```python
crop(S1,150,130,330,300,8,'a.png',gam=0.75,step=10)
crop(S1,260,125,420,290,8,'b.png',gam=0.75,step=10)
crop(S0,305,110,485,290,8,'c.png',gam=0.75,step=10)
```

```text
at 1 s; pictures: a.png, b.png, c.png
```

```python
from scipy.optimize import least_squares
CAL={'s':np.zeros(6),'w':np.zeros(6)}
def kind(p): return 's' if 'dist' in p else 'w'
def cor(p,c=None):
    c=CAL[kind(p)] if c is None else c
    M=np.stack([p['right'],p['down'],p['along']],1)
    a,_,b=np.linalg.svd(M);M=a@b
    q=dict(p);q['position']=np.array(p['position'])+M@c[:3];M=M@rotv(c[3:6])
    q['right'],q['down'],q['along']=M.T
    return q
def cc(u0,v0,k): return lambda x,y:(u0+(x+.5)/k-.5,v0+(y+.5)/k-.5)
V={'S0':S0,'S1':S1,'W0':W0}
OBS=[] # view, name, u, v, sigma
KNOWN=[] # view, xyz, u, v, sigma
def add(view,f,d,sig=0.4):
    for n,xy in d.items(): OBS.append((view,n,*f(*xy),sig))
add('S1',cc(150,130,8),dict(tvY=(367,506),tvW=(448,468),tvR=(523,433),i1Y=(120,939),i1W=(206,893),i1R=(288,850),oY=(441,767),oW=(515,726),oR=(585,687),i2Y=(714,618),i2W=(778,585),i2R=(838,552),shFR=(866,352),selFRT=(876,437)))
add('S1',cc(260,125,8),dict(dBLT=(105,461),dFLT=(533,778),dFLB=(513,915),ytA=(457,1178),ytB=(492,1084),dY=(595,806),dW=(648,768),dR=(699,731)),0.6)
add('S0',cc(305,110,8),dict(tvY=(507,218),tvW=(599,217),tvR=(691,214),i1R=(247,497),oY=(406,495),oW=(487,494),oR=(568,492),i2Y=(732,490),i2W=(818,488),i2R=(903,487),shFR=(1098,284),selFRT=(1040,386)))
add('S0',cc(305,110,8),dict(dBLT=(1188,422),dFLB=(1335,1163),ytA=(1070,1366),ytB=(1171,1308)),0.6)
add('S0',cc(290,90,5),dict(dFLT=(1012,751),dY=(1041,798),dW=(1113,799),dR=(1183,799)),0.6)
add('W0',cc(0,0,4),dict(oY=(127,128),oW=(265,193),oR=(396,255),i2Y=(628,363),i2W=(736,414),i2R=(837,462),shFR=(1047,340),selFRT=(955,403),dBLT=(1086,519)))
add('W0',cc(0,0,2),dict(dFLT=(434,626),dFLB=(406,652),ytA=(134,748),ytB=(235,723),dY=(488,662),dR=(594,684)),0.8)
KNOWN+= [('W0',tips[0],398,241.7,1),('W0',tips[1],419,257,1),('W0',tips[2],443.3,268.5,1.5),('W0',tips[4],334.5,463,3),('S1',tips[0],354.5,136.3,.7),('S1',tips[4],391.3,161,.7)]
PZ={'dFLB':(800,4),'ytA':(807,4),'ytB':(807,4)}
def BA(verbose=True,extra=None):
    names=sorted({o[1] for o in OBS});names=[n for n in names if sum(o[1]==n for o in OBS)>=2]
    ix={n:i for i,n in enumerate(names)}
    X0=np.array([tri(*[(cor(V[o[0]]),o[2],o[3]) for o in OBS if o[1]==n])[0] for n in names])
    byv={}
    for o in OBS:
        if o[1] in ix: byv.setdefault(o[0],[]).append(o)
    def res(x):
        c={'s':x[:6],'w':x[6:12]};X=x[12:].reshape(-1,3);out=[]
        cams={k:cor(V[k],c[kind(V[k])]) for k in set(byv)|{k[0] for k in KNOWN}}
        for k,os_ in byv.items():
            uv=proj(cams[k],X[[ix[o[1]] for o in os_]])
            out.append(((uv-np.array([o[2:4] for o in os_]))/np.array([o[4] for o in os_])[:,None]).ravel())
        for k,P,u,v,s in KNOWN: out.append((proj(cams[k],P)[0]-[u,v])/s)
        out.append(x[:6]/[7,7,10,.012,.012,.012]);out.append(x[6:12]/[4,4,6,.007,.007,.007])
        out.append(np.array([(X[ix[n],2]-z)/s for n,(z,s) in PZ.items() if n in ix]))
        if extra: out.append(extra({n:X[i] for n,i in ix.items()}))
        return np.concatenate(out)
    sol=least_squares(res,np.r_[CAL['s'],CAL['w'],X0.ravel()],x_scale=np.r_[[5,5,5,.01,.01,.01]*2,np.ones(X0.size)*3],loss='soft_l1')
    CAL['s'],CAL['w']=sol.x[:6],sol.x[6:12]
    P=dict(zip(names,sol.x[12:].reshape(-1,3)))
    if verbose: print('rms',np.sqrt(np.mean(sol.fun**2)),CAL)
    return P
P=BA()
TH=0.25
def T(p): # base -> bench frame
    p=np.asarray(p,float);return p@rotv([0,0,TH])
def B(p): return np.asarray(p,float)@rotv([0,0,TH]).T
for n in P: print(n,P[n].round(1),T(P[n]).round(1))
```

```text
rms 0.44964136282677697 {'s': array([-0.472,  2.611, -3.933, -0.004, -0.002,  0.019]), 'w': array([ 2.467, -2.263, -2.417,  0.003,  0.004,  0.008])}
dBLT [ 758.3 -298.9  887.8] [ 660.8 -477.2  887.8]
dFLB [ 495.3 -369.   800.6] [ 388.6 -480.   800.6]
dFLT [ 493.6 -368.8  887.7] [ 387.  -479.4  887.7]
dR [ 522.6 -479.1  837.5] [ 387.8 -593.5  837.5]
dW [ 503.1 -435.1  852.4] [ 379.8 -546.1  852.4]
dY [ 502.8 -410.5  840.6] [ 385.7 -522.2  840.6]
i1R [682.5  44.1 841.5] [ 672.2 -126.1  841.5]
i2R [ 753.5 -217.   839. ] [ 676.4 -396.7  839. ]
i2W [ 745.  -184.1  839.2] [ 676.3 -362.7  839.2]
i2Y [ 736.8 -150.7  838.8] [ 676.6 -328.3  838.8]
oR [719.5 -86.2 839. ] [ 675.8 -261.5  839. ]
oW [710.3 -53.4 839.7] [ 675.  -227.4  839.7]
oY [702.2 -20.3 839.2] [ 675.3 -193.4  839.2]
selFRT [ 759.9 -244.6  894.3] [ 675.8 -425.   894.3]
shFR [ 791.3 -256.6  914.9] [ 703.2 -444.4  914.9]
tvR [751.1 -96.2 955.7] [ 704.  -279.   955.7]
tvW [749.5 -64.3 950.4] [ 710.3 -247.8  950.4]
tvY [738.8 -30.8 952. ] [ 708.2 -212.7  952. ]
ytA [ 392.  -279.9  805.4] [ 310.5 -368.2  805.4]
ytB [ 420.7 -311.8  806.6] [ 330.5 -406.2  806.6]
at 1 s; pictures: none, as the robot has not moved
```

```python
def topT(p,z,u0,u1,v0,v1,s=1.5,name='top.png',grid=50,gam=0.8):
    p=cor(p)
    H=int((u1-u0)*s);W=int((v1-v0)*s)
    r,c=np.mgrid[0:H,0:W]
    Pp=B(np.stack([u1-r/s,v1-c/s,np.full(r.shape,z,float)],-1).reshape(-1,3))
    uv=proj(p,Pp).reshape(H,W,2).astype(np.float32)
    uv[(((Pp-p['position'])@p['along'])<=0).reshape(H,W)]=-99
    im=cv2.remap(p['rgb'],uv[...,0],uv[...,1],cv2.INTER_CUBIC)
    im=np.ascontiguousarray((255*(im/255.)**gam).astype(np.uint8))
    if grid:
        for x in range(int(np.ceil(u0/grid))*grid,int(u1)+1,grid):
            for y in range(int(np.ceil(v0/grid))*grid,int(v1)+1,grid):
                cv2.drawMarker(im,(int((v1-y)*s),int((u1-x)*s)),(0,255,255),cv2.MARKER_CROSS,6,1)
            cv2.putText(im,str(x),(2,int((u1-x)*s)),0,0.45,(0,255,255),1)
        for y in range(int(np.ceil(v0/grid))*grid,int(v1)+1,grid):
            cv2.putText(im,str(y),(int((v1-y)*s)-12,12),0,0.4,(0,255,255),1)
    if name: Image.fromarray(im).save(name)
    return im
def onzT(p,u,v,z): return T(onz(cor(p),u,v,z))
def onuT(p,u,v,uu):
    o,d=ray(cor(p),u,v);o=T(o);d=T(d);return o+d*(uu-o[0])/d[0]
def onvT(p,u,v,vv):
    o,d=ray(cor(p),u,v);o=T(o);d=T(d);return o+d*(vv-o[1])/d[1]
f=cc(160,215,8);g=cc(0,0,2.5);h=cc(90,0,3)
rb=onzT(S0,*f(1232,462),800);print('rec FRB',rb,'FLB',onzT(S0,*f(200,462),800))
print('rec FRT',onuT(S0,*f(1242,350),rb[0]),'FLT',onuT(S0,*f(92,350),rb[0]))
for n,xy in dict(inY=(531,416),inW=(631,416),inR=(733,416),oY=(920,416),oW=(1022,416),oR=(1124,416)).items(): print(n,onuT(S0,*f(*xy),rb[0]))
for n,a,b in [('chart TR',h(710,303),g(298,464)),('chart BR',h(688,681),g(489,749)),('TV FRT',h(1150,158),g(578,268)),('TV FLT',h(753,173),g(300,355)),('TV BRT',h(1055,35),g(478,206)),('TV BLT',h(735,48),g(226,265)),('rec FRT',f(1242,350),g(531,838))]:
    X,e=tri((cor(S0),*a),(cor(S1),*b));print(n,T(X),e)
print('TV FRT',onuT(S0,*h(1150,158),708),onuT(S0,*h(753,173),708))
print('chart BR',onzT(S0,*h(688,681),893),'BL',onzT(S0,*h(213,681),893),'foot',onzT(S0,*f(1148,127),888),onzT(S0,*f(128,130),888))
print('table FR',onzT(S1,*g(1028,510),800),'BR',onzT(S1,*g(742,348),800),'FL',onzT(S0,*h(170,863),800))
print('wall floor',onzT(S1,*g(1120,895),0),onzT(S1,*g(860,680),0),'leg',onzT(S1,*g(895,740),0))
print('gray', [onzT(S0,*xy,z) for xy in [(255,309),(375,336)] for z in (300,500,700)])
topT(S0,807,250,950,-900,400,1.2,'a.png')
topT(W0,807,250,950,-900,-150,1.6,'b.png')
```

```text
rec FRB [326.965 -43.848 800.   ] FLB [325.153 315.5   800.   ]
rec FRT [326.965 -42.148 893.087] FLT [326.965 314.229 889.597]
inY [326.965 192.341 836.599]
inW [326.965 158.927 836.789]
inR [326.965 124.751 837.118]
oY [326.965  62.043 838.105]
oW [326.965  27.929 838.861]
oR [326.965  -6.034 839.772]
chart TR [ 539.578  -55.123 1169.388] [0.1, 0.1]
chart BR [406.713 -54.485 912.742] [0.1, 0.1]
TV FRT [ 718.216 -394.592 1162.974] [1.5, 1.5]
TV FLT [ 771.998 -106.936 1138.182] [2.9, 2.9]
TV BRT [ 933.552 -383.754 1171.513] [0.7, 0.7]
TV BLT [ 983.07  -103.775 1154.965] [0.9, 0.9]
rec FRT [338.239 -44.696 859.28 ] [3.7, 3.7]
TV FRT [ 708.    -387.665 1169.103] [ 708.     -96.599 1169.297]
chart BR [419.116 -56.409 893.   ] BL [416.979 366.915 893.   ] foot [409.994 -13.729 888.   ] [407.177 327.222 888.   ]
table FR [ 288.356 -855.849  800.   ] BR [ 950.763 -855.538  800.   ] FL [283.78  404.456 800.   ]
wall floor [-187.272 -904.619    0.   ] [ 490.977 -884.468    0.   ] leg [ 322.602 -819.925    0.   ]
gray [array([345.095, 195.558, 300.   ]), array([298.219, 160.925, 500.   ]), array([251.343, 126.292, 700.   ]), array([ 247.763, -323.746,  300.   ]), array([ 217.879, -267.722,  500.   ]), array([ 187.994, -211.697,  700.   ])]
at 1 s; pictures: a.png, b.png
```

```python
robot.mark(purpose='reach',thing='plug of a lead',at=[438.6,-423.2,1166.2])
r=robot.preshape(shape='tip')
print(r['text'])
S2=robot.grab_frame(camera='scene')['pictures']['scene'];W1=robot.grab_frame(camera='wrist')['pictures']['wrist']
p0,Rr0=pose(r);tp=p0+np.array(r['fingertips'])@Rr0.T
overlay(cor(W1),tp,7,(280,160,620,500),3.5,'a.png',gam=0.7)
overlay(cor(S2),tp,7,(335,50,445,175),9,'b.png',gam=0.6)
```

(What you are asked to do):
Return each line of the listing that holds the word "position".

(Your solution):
    q=dict(p);q['position']=np.array(p['position'])+M@c[:3];M=M@rotv(c[3:6])
    uv[(((Pp-p['position'])@p['along'])<=0).reshape(H,W)]=-99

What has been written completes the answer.